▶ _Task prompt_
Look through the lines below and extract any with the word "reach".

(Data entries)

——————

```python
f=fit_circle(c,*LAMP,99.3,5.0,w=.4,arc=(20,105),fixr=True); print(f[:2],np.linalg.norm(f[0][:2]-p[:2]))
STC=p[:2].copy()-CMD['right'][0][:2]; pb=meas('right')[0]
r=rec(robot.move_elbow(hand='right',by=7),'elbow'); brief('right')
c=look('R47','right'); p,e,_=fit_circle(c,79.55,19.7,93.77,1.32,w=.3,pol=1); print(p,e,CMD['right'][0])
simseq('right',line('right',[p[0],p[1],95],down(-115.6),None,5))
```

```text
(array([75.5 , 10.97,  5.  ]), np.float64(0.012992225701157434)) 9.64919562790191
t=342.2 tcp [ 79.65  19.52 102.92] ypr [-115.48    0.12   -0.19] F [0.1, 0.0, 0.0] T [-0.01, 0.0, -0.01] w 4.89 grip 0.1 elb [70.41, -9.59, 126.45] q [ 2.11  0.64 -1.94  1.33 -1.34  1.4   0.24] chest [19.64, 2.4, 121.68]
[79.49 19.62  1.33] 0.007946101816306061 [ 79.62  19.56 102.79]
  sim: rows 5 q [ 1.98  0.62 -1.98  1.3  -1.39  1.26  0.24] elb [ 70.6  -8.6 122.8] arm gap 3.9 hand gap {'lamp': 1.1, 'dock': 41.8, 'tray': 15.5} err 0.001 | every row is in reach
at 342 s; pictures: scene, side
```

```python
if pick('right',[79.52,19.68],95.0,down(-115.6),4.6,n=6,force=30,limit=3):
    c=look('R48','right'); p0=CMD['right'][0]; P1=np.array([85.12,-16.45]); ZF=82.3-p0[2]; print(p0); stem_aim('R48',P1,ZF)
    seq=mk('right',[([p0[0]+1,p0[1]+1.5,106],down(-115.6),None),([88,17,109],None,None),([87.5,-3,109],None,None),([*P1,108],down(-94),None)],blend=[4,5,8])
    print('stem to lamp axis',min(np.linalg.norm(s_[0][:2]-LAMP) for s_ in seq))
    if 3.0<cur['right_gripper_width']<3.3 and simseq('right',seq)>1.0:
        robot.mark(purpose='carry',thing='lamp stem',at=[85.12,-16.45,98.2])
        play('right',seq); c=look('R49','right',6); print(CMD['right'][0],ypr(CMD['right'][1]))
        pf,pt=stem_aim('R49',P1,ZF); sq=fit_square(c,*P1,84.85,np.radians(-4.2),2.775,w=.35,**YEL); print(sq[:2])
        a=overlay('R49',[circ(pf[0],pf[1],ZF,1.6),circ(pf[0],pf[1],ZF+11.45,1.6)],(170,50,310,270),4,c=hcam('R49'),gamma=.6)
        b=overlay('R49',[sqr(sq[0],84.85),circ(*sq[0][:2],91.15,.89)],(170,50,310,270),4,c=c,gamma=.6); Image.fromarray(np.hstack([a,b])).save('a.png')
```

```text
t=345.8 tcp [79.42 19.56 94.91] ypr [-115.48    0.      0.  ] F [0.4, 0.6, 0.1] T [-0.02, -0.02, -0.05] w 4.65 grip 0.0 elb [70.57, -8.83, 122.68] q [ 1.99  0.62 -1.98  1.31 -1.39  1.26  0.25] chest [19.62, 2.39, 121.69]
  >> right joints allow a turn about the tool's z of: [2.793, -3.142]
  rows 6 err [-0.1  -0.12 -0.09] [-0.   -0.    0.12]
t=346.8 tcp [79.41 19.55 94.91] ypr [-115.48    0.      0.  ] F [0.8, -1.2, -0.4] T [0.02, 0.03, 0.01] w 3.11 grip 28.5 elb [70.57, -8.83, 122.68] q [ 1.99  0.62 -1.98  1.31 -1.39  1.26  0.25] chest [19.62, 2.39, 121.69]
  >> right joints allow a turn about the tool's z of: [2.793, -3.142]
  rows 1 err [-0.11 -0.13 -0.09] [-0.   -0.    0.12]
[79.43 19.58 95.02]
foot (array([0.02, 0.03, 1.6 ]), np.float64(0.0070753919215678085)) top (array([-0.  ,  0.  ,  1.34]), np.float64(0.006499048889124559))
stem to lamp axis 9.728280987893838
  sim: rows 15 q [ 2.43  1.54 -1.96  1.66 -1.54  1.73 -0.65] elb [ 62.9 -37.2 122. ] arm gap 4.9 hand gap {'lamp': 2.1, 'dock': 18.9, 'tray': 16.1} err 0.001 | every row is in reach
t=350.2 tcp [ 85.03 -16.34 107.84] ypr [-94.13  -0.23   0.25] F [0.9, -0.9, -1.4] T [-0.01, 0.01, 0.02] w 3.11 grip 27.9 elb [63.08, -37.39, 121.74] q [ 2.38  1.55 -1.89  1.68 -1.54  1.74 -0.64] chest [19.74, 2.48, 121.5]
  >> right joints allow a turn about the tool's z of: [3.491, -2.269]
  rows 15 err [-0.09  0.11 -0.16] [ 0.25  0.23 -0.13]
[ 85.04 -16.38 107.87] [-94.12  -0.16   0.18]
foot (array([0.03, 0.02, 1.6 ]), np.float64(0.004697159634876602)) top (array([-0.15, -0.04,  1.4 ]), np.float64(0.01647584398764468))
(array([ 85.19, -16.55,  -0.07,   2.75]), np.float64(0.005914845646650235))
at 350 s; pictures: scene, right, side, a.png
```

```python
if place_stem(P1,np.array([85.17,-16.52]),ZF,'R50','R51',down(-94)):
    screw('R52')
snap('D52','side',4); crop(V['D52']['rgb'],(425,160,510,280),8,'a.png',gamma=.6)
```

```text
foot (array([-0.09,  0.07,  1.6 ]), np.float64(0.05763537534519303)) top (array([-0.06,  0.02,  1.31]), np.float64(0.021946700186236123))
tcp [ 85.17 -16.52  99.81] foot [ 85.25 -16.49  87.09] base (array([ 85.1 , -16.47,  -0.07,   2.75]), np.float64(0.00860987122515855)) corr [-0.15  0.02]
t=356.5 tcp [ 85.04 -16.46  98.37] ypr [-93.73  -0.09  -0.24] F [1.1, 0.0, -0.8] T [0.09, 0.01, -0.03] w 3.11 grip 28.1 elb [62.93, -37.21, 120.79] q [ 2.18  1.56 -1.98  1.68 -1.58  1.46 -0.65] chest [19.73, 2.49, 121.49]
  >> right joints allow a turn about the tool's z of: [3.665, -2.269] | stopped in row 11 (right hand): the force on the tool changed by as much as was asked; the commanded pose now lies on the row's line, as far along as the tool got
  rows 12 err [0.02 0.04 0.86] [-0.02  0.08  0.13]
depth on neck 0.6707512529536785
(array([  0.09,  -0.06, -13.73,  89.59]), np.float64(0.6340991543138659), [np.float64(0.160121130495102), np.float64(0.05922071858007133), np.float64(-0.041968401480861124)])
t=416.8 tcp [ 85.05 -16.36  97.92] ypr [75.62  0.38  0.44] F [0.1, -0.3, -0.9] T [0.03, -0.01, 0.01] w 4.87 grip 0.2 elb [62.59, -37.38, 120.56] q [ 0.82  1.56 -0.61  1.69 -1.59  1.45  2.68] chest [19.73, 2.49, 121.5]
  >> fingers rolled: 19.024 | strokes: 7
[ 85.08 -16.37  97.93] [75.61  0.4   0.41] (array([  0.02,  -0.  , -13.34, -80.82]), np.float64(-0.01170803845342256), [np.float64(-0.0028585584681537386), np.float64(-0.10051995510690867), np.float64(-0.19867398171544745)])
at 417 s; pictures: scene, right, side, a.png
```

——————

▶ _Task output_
  sim: rows 5 q [ 1.98  0.62 -1.98  1.3  -1.39  1.26  0.24] elb [ 70.6  -8.6 122.8] arm gap 3.9 hand gap {'lamp': 1.1, 'dock': 41.8, 'tray': 15.5} err 0.001 | every row is in reach
  sim: rows 15 q [ 2.43  1.54 -1.96  1.66 -1.54  1.73 -0.65] elb [ 62.9 -37.2 122. ] arm gap 4.9 hand gap {'lamp': 2.1, 'dock': 18.9, 'tray': 16.1} err 0.001 | every row is in reach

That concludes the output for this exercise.